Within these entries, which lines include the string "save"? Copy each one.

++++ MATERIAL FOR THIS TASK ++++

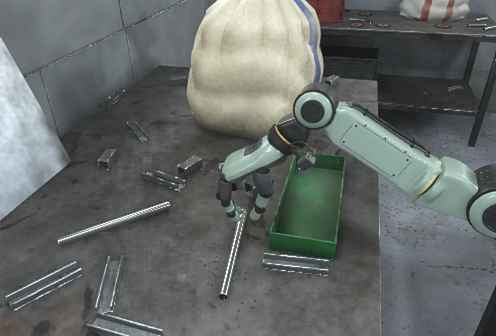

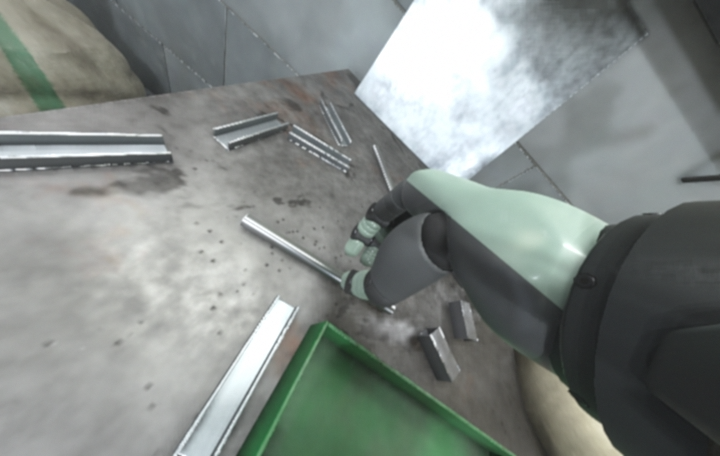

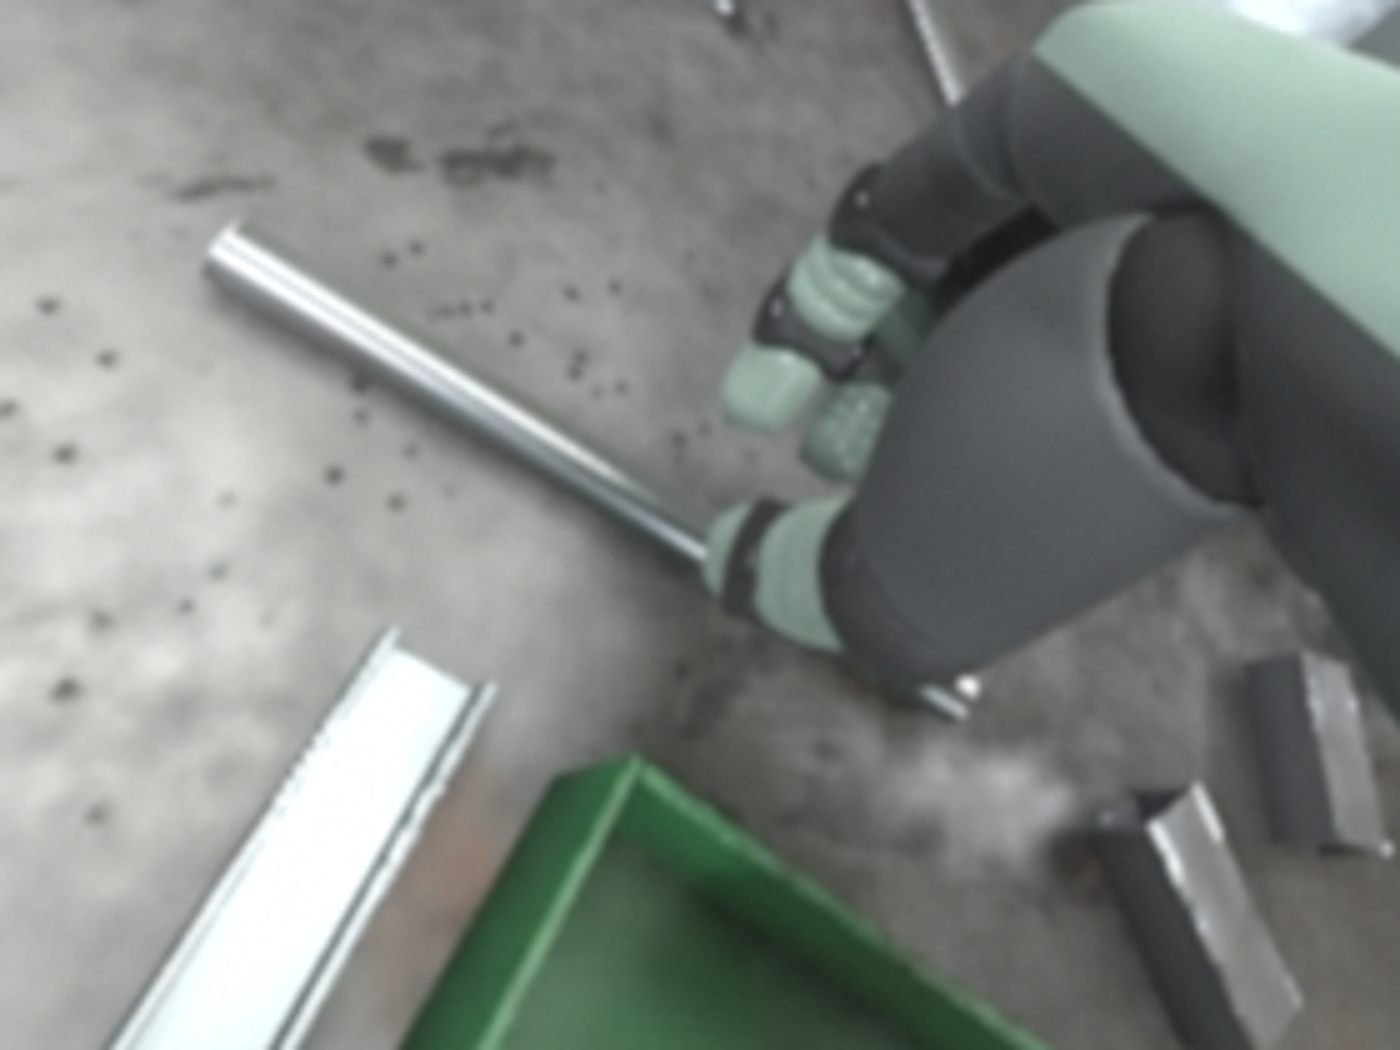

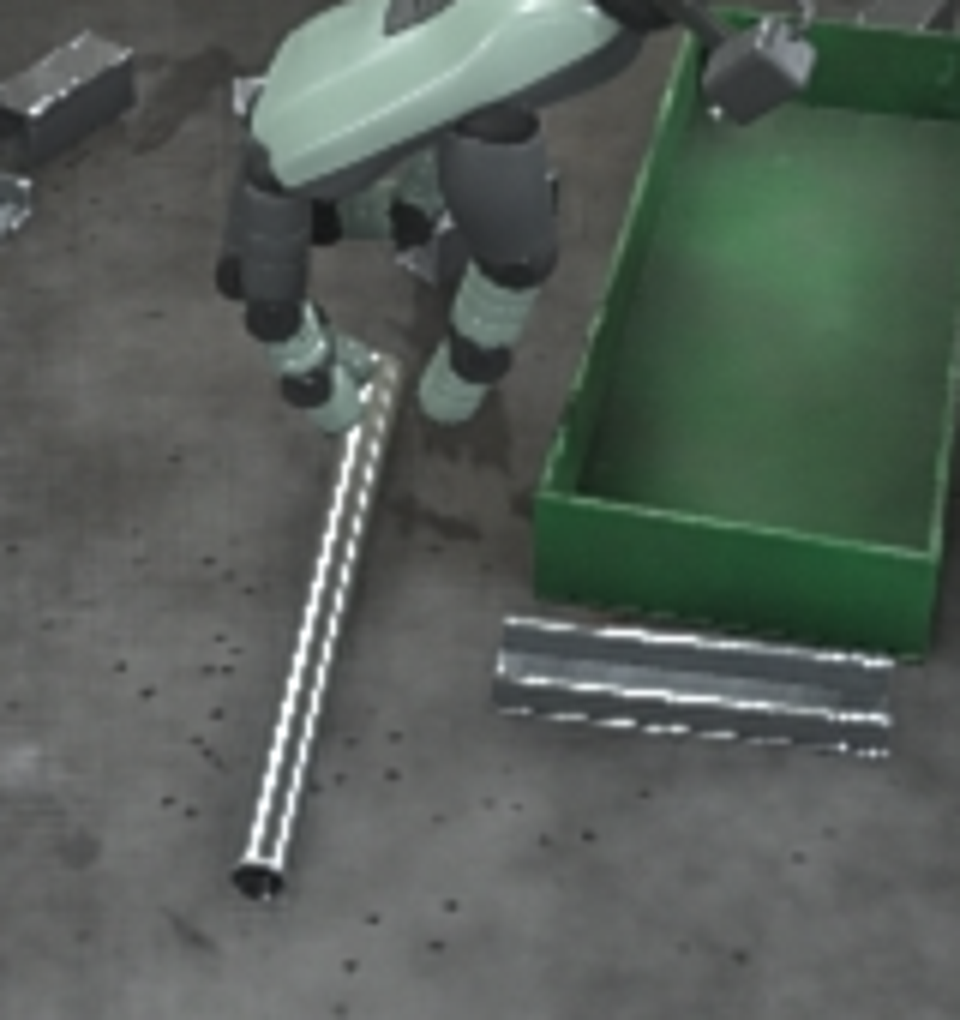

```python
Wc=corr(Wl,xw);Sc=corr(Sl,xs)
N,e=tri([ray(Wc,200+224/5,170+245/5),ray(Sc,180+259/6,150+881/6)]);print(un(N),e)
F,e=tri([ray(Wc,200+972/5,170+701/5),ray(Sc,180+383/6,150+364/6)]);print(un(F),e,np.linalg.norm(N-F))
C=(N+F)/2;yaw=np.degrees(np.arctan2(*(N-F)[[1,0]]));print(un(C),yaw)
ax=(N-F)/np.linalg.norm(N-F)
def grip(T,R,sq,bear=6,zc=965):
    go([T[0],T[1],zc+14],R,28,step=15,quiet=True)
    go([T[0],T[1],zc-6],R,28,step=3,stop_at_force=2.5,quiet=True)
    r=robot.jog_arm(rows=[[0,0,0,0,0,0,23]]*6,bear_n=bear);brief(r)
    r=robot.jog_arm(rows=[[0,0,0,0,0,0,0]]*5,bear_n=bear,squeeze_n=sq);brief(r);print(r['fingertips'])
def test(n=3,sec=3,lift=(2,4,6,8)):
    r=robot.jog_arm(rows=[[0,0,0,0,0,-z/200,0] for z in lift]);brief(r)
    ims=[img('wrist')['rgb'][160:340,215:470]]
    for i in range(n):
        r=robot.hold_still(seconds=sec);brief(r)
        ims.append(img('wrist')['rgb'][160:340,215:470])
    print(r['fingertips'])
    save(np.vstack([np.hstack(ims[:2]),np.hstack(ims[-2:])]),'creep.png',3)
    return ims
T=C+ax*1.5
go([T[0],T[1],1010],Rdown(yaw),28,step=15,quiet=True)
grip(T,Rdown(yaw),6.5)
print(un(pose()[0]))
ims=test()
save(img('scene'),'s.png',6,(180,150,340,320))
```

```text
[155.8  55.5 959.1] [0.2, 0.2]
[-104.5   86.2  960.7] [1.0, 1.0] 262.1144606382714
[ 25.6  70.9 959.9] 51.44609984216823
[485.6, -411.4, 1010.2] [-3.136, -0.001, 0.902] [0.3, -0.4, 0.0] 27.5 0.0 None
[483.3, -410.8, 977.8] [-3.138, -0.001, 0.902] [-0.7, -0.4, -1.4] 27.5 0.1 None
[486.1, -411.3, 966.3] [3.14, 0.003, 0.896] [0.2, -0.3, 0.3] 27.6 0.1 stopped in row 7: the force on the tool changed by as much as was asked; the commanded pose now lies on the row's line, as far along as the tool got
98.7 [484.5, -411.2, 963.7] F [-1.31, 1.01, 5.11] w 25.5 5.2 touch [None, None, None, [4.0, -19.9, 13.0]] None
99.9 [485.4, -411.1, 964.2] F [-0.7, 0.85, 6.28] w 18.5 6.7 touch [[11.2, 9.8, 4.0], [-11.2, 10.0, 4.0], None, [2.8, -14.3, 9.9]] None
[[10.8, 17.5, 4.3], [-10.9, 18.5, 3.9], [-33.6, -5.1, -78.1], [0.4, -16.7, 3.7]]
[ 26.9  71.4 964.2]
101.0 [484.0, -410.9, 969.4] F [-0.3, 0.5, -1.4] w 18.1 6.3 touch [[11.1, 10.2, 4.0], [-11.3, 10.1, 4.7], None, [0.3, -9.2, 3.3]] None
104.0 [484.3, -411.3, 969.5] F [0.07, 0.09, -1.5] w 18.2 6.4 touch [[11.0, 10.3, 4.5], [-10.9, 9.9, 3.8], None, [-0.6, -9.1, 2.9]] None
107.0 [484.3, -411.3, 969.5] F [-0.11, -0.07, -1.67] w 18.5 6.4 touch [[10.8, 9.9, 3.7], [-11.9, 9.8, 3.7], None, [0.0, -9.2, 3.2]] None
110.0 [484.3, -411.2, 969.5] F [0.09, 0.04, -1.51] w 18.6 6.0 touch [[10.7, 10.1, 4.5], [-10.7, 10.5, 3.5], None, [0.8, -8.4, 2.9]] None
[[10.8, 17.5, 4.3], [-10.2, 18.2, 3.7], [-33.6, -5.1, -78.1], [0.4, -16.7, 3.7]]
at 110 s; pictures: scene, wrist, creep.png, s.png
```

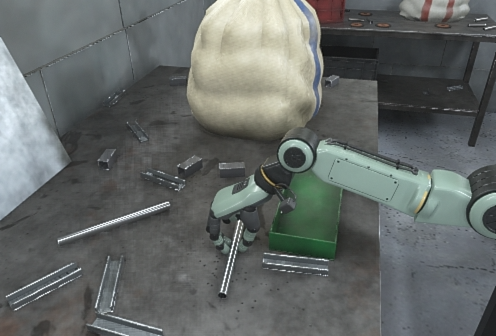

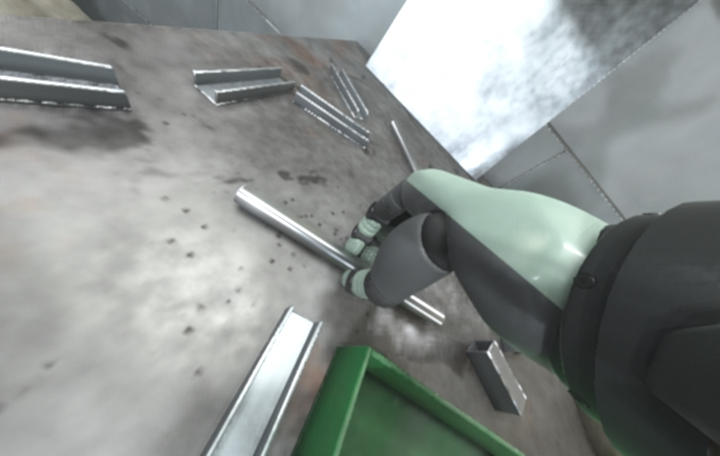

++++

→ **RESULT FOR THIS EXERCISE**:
    save(np.vstack([np.hstack(ims[:2]),np.hstack(ims[-2:])]),'creep.png',3)
save(img('scene'),'s.png',6,(180,150,340,320))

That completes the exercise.